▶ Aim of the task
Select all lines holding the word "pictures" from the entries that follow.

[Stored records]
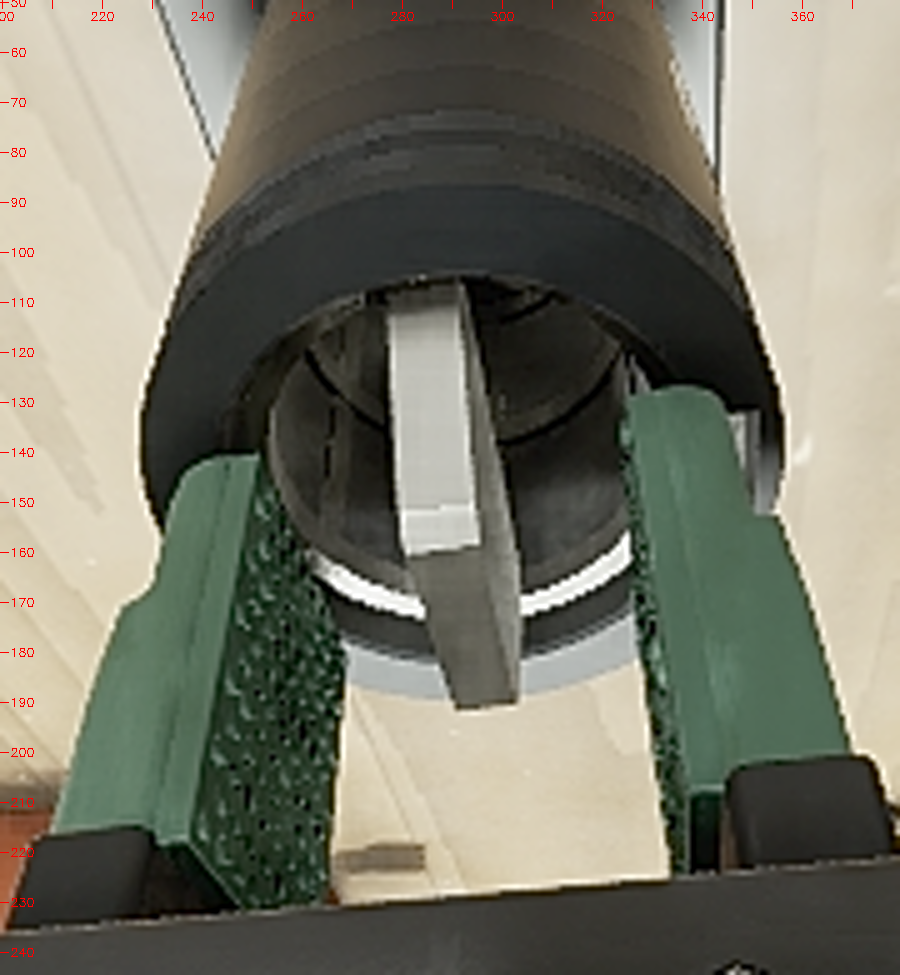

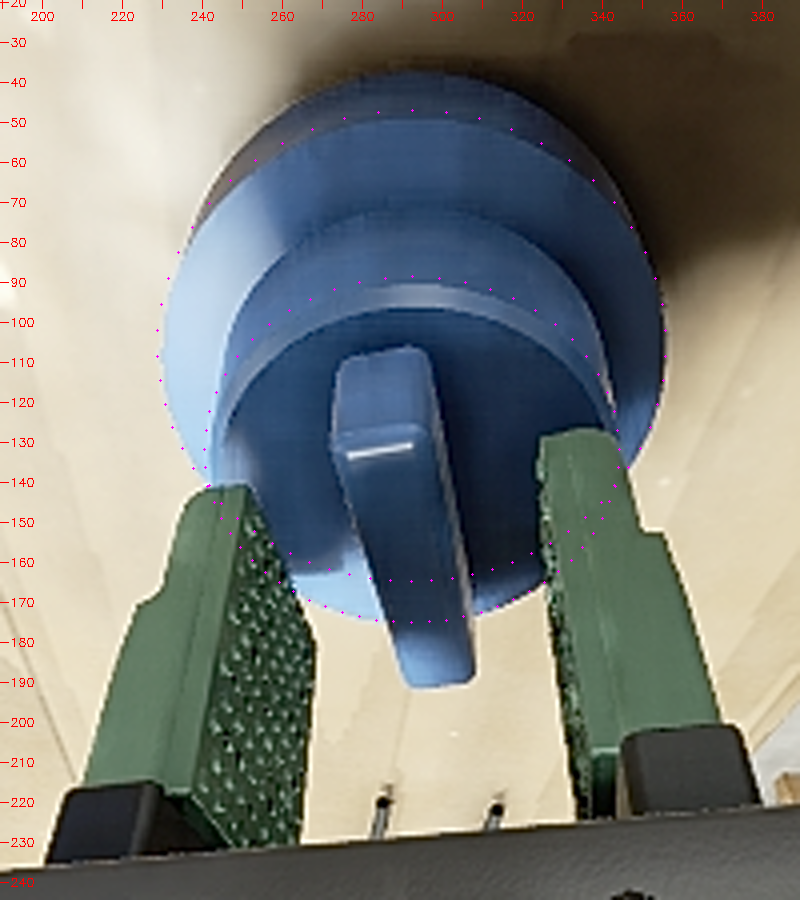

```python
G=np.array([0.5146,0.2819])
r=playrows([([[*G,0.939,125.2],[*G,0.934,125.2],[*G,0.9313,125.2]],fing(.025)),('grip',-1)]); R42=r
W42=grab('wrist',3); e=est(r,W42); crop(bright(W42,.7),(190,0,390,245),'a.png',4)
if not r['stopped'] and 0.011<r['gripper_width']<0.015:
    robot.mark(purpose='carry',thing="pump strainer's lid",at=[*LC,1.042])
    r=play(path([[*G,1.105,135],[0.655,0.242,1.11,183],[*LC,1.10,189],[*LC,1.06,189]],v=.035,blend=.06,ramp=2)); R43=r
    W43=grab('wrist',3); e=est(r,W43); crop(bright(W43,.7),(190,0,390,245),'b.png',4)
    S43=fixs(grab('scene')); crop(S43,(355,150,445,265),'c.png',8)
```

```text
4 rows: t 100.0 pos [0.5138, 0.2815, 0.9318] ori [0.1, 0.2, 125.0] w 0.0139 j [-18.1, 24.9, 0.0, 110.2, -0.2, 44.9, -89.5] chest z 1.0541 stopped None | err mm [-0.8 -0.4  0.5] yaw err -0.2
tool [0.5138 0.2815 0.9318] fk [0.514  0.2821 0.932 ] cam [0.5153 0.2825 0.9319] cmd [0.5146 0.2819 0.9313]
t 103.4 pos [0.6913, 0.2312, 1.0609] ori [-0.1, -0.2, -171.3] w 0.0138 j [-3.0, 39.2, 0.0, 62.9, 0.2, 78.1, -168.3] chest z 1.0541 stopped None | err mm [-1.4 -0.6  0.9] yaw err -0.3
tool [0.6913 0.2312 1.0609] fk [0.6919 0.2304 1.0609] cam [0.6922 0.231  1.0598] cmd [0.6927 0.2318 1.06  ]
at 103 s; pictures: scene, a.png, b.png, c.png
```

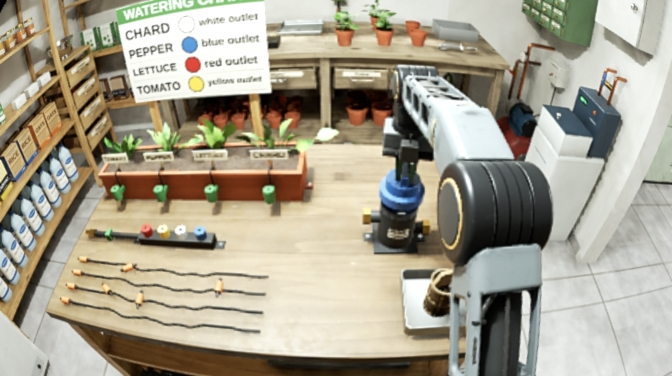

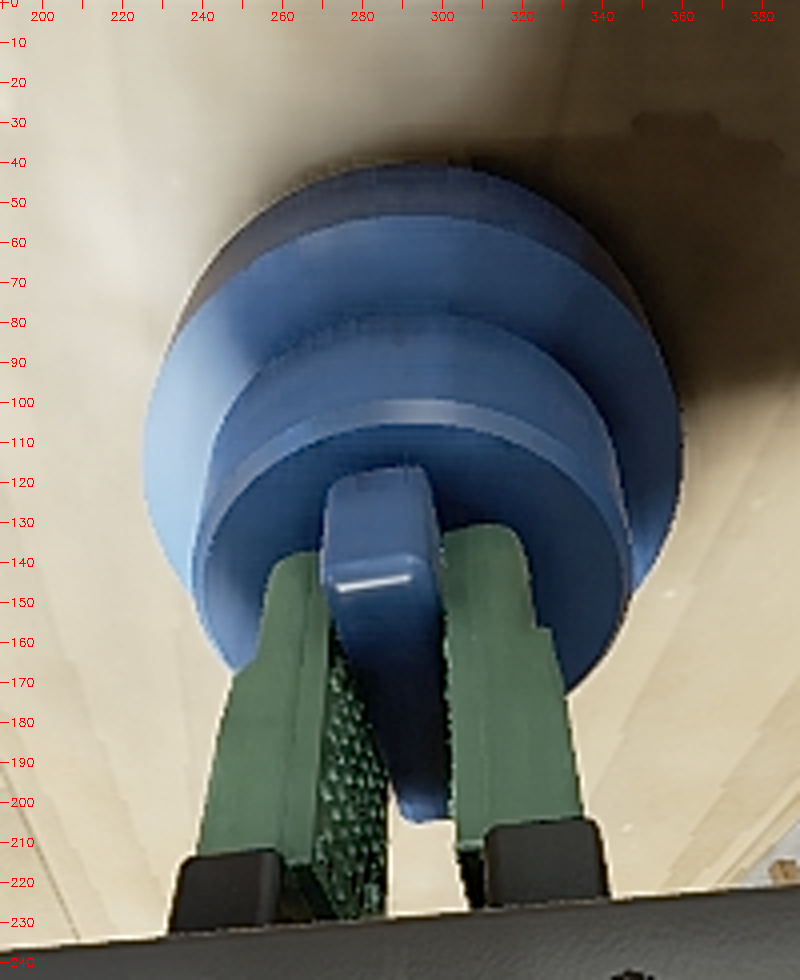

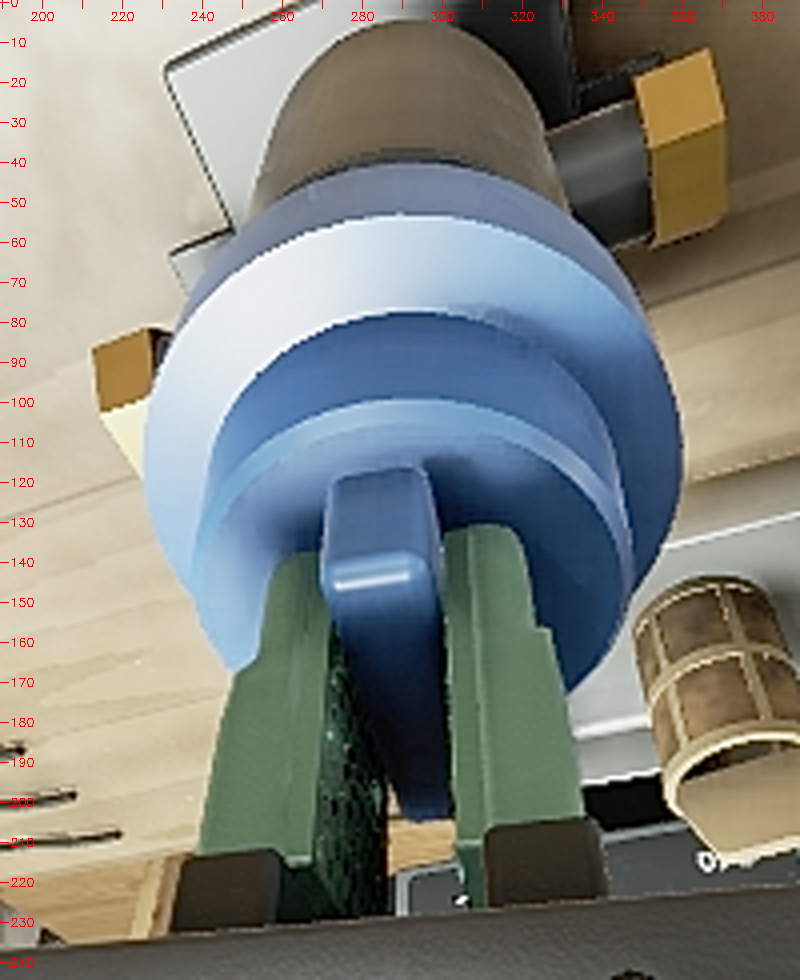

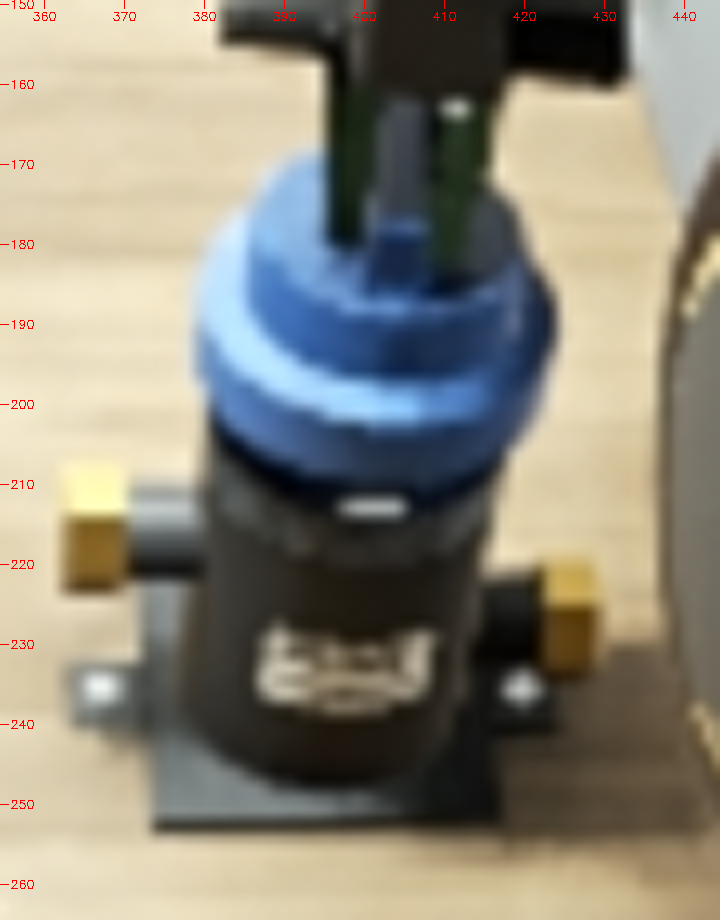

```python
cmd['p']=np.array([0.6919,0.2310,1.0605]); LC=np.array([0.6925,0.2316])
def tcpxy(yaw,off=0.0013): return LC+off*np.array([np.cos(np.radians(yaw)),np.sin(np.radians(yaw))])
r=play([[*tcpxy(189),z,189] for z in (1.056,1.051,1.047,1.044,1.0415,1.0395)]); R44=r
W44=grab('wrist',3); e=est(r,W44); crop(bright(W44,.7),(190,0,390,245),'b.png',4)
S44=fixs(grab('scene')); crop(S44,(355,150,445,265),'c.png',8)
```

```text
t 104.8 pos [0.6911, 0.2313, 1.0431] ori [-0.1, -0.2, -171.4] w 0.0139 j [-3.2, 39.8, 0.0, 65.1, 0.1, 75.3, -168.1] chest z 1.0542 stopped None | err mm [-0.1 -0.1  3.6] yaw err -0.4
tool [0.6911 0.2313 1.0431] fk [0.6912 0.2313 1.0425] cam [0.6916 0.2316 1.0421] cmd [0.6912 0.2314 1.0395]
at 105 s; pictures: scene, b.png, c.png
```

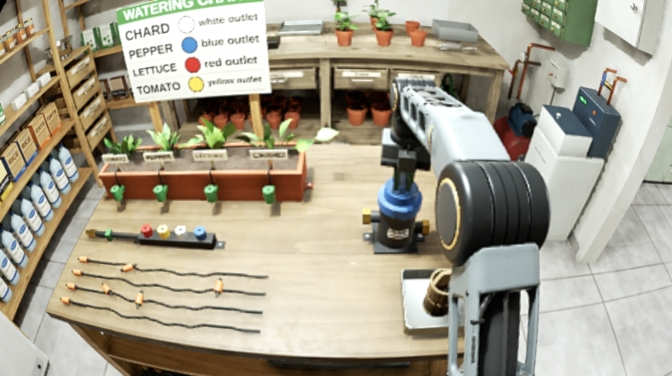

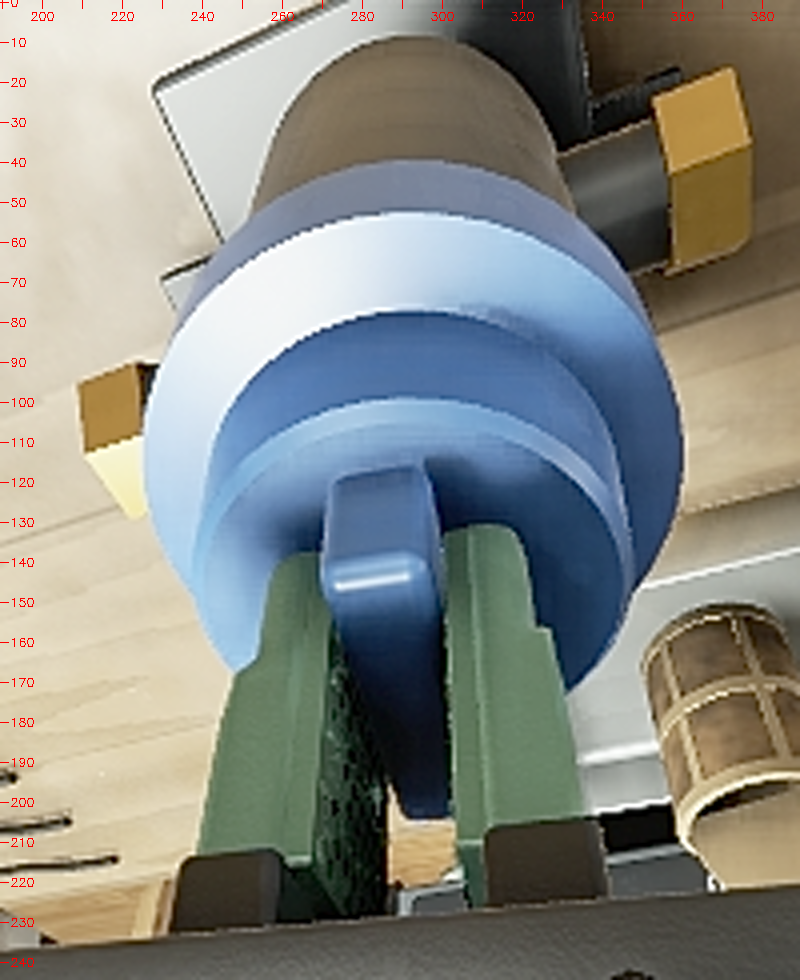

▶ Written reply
at 103 s; pictures: scene, a.png, b.png, c.png
at 105 s; pictures: scene, b.png, c.png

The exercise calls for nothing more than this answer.